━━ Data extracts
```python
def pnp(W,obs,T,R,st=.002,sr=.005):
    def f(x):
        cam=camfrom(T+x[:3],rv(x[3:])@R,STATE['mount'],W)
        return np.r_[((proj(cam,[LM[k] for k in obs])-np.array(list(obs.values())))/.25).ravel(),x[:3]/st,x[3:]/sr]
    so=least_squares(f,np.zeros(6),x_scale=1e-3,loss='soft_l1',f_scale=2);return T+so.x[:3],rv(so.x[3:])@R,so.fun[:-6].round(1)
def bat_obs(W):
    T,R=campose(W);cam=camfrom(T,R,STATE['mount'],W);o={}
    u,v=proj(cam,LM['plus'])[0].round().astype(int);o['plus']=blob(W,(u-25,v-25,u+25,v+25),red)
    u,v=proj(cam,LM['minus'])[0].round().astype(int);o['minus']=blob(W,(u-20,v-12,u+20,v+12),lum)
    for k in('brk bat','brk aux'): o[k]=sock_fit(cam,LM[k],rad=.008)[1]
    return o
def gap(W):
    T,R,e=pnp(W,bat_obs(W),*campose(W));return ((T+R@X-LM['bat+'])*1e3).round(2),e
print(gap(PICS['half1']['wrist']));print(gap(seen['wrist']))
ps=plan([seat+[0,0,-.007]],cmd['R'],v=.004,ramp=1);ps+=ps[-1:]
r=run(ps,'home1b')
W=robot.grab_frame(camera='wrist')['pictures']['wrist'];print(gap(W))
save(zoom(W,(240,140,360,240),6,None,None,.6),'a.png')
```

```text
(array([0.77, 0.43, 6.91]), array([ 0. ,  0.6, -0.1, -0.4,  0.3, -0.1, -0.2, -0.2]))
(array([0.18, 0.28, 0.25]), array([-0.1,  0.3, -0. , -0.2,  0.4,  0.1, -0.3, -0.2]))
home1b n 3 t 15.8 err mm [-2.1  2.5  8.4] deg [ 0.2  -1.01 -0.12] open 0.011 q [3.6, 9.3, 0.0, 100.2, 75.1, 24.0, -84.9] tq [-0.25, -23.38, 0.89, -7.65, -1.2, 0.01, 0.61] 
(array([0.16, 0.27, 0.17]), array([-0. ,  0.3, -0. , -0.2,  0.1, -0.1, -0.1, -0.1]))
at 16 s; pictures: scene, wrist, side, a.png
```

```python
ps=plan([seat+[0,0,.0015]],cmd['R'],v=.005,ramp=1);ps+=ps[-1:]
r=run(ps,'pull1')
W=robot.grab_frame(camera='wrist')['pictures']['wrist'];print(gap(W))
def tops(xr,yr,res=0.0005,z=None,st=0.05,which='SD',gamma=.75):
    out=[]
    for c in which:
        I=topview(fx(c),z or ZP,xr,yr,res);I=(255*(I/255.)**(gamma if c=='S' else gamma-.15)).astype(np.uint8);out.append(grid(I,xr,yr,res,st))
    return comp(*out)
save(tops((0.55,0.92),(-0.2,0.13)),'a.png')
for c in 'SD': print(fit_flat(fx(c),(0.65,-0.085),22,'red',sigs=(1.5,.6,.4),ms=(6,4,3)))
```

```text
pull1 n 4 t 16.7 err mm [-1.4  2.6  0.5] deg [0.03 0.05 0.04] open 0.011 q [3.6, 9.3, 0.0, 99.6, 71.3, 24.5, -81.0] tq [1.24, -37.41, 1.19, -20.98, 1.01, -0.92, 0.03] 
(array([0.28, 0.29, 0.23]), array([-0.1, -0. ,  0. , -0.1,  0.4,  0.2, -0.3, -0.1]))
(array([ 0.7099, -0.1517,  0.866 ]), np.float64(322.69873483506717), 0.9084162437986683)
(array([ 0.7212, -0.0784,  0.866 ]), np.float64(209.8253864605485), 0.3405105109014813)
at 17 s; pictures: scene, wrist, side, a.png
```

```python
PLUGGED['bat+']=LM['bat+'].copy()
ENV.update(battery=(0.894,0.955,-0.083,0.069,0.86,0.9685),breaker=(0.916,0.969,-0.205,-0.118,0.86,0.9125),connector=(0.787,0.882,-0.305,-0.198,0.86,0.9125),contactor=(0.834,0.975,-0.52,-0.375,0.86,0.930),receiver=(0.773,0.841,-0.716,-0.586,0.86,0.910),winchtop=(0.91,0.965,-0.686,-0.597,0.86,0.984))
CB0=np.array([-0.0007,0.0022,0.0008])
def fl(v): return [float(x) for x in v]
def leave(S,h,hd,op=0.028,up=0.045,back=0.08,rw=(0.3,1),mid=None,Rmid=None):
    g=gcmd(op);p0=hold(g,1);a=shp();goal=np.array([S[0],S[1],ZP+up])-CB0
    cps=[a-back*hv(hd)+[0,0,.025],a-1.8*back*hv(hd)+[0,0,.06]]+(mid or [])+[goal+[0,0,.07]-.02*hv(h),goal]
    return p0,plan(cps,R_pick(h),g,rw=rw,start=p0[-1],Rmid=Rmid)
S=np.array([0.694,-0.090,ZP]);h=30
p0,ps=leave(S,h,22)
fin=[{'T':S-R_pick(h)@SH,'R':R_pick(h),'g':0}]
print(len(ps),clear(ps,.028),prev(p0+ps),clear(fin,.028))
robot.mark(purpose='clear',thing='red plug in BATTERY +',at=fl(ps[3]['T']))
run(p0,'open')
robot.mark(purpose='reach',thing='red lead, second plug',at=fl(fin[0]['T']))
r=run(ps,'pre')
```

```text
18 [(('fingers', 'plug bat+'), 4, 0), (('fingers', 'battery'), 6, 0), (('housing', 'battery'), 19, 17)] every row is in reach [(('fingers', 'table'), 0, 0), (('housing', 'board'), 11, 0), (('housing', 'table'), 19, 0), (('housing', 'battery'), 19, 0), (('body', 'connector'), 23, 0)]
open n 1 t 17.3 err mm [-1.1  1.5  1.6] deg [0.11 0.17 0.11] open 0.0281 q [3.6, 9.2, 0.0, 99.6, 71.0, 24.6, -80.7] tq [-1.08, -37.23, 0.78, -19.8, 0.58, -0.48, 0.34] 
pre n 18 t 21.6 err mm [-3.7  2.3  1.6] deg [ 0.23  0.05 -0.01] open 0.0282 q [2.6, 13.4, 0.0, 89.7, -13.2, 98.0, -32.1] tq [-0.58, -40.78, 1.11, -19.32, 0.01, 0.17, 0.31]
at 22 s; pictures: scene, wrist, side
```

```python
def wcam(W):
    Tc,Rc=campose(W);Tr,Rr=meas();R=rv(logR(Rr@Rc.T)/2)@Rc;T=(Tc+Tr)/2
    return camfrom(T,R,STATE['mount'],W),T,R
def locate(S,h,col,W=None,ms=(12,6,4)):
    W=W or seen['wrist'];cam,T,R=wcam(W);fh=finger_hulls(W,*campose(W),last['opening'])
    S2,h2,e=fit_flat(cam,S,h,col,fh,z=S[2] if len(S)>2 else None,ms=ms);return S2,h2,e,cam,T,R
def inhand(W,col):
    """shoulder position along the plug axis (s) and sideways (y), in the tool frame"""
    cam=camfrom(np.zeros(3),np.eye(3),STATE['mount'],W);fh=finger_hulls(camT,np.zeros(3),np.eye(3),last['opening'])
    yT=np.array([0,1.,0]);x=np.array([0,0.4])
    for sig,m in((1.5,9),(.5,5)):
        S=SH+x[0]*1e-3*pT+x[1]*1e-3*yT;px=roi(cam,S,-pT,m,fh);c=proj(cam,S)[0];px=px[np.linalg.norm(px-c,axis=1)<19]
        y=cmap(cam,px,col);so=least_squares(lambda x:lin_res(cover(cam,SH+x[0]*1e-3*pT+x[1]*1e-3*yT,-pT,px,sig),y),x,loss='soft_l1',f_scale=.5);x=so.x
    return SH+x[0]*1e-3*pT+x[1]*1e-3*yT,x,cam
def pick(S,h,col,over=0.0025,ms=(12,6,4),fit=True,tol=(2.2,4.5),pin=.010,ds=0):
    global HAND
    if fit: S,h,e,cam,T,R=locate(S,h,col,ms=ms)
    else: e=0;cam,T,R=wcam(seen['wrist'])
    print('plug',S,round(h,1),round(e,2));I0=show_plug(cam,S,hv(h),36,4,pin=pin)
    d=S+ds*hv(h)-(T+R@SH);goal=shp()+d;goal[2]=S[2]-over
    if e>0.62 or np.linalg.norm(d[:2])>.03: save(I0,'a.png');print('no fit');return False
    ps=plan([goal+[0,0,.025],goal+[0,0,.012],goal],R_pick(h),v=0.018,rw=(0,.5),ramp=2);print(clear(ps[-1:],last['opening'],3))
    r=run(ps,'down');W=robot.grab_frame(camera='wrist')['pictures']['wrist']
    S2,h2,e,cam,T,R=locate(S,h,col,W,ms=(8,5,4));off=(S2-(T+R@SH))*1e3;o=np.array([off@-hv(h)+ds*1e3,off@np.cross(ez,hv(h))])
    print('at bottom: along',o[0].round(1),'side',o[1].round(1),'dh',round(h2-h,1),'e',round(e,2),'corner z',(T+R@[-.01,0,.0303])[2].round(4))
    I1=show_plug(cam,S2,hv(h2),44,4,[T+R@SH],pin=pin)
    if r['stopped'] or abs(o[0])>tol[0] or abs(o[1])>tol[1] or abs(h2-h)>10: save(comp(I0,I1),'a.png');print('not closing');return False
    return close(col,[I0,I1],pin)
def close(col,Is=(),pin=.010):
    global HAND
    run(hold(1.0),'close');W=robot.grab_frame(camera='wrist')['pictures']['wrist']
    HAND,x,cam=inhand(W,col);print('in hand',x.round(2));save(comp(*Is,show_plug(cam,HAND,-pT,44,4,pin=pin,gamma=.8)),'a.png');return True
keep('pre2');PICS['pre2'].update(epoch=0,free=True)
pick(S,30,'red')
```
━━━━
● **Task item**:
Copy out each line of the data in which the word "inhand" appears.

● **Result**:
def inhand(W,col):
    HAND,x,cam=inhand(W,col);print('in hand',x.round(2));save(comp(*Is,show_plug(cam,HAND,-pT,44,4,pin=pin,gamma=.8)),'a.png');return True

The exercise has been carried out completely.